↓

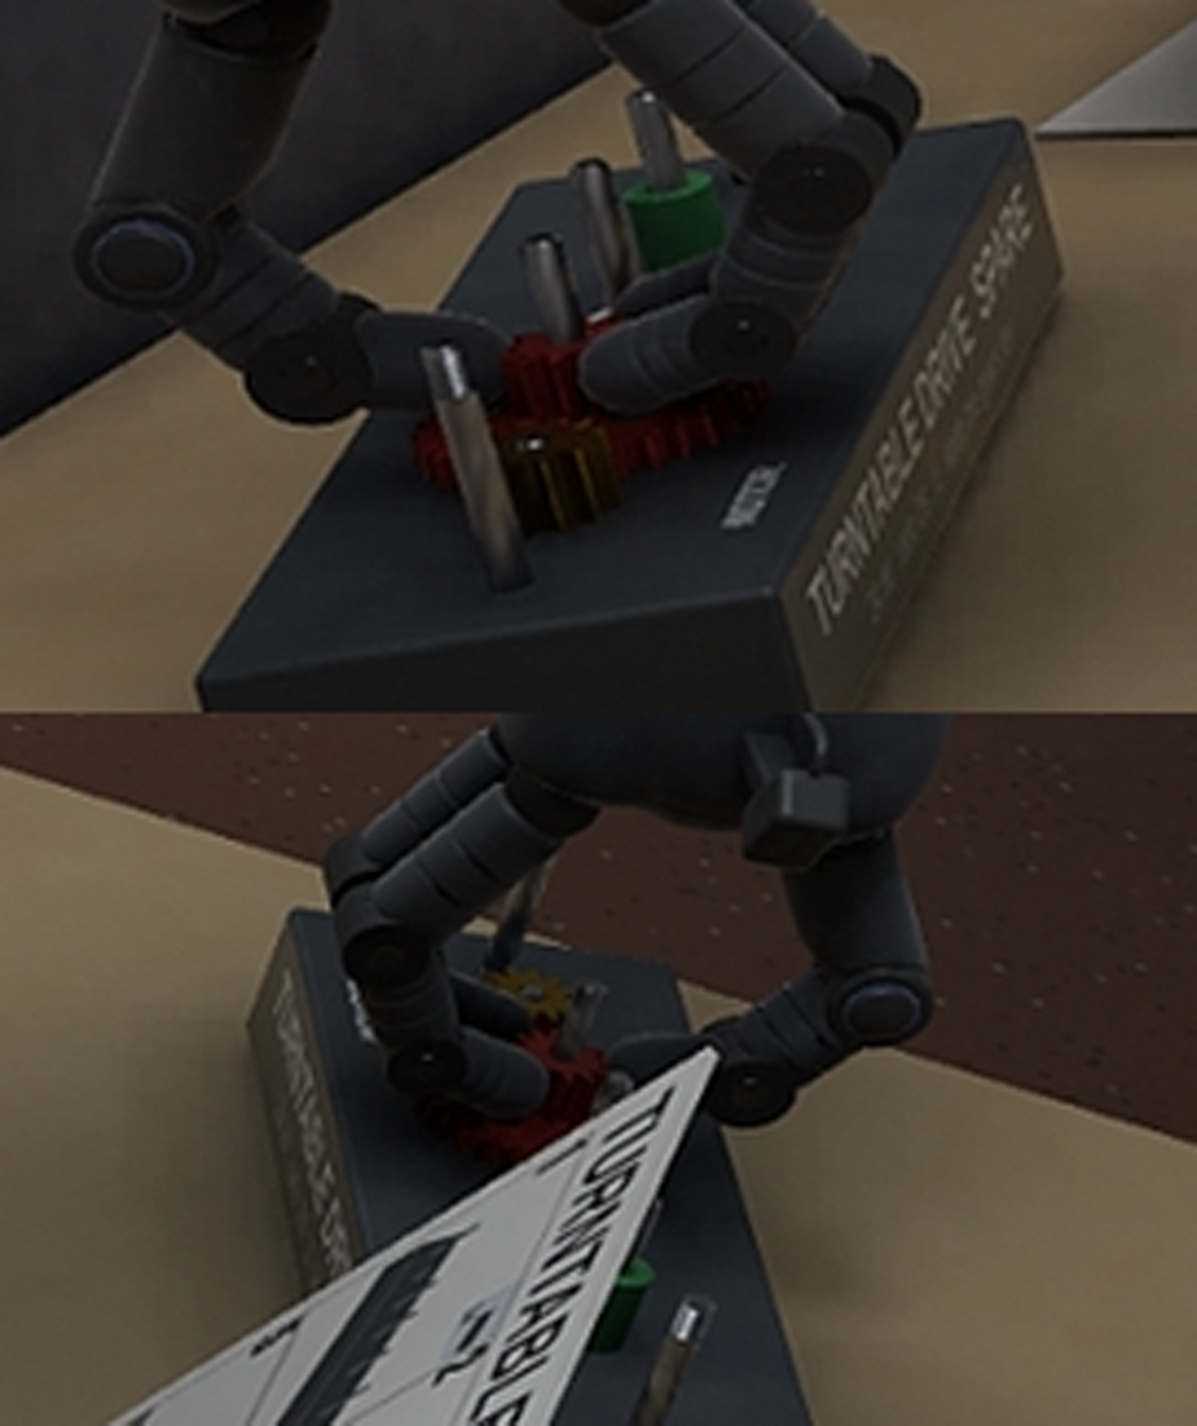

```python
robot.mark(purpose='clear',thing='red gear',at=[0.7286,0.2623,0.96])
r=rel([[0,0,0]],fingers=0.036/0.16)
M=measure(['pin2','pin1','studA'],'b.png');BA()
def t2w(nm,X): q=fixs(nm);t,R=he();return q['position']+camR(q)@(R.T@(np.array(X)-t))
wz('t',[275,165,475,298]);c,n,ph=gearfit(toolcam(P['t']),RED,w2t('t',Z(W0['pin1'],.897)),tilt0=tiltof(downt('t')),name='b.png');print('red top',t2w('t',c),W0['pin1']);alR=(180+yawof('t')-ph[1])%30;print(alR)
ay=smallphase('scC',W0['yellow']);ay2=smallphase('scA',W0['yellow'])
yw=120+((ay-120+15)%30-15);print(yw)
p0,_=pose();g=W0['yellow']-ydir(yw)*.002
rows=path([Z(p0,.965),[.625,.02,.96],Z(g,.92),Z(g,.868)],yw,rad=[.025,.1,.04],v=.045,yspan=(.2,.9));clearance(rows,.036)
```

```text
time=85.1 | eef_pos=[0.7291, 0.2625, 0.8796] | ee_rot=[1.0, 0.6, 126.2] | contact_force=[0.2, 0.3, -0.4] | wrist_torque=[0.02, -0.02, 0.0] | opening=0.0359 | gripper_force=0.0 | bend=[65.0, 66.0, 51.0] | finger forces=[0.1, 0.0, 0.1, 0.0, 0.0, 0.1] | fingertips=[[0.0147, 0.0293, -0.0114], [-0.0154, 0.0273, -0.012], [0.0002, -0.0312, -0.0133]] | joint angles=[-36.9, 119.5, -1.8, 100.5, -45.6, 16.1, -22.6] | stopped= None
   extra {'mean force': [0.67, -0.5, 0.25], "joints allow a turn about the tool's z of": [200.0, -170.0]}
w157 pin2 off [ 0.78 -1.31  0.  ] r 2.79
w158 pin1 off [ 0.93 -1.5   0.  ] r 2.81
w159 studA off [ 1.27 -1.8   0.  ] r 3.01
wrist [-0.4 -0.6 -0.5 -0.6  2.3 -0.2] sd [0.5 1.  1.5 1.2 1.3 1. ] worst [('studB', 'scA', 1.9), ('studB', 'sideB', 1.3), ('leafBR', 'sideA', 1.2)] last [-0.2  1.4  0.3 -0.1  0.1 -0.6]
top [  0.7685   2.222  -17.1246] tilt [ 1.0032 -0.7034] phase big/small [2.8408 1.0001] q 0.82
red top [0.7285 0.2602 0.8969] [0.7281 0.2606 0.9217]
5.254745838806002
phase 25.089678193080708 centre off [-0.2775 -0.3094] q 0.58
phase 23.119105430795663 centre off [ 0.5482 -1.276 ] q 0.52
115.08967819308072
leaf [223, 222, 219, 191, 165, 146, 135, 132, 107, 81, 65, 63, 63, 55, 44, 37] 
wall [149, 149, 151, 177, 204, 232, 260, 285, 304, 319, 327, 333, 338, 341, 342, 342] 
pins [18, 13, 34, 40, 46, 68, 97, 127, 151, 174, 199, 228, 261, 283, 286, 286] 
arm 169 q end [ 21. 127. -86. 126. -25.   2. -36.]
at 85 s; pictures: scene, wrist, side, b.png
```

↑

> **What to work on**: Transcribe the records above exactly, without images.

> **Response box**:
```python
robot.mark(purpose='clear',thing='red gear',at=[0.7286,0.2623,0.96])
r=rel([[0,0,0]],fingers=0.036/0.16)
M=measure(['pin2','pin1','studA'],'b.png');BA()
def t2w(nm,X): q=fixs(nm);t,R=he();return q['position']+camR(q)@(R.T@(np.array(X)-t))
wz('t',[275,165,475,298]);c,n,ph=gearfit(toolcam(P['t']),RED,w2t('t',Z(W0['pin1'],.897)),tilt0=tiltof(downt('t')),name='b.png');print('red top',t2w('t',c),W0['pin1']);alR=(180+yawof('t')-ph[1])%30;print(alR)
ay=smallphase('scC',W0['yellow']);ay2=smallphase('scA',W0['yellow'])
yw=120+((ay-120+15)%30-15);print(yw)
p0,_=pose();g=W0['yellow']-ydir(yw)*.002
rows=path([Z(p0,.965),[.625,.02,.96],Z(g,.92),Z(g,.868)],yw,rad=[.025,.1,.04],v=.045,yspan=(.2,.9));clearance(rows,.036)
```

```text
time=85.1 | eef_pos=[0.7291, 0.2625, 0.8796] | ee_rot=[1.0, 0.6, 126.2] | contact_force=[0.2, 0.3, -0.4] | wrist_torque=[0.02, -0.02, 0.0] | opening=0.0359 | gripper_force=0.0 | bend=[65.0, 66.0, 51.0] | finger forces=[0.1, 0.0, 0.1, 0.0, 0.0, 0.1] | fingertips=[[0.0147, 0.0293, -0.0114], [-0.0154, 0.0273, -0.012], [0.0002, -0.0312, -0.0133]] | joint angles=[-36.9, 119.5, -1.8, 100.5, -45.6, 16.1, -22.6] | stopped= None
   extra {'mean force': [0.67, -0.5, 0.25], "joints allow a turn about the tool's z of": [200.0, -170.0]}
w157 pin2 off [ 0.78 -1.31  0.  ] r 2.79
w158 pin1 off [ 0.93 -1.5   0.  ] r 2.81
w159 studA off [ 1.27 -1.8   0.  ] r 3.01
wrist [-0.4 -0.6 -0.5 -0.6  2.3 -0.2] sd [0.5 1.  1.5 1.2 1.3 1. ] worst [('studB', 'scA', 1.9), ('studB', 'sideB', 1.3), ('leafBR', 'sideA', 1.2)] last [-0.2  1.4  0.3 -0.1  0.1 -0.6]
top [  0.7685   2.222  -17.1246] tilt [ 1.0032 -0.7034] phase big/small [2.8408 1.0001] q 0.82
red top [0.7285 0.2602 0.8969] [0.7281 0.2606 0.9217]
5.254745838806002
phase 25.089678193080708 centre off [-0.2775 -0.3094] q 0.58
phase 23.119105430795663 centre off [ 0.5482 -1.276 ] q 0.52
115.08967819308072
leaf [223, 222, 219, 191, 165, 146, 135, 132, 107, 81, 65, 63, 63, 55, 44, 37] 
wall [149, 149, 151, 177, 204, 232, 260, 285, 304, 319, 327, 333, 338, 341, 342, 342] 
pins [18, 13, 34, 40, 46, 68, 97, 127, 151, 174, 199, 228, 261, 283, 286, 286] 
arm 169 q end [ 21. 127. -86. 126. -25.   2. -36.]
at 85 s; pictures: scene, wrist, side, b.png
```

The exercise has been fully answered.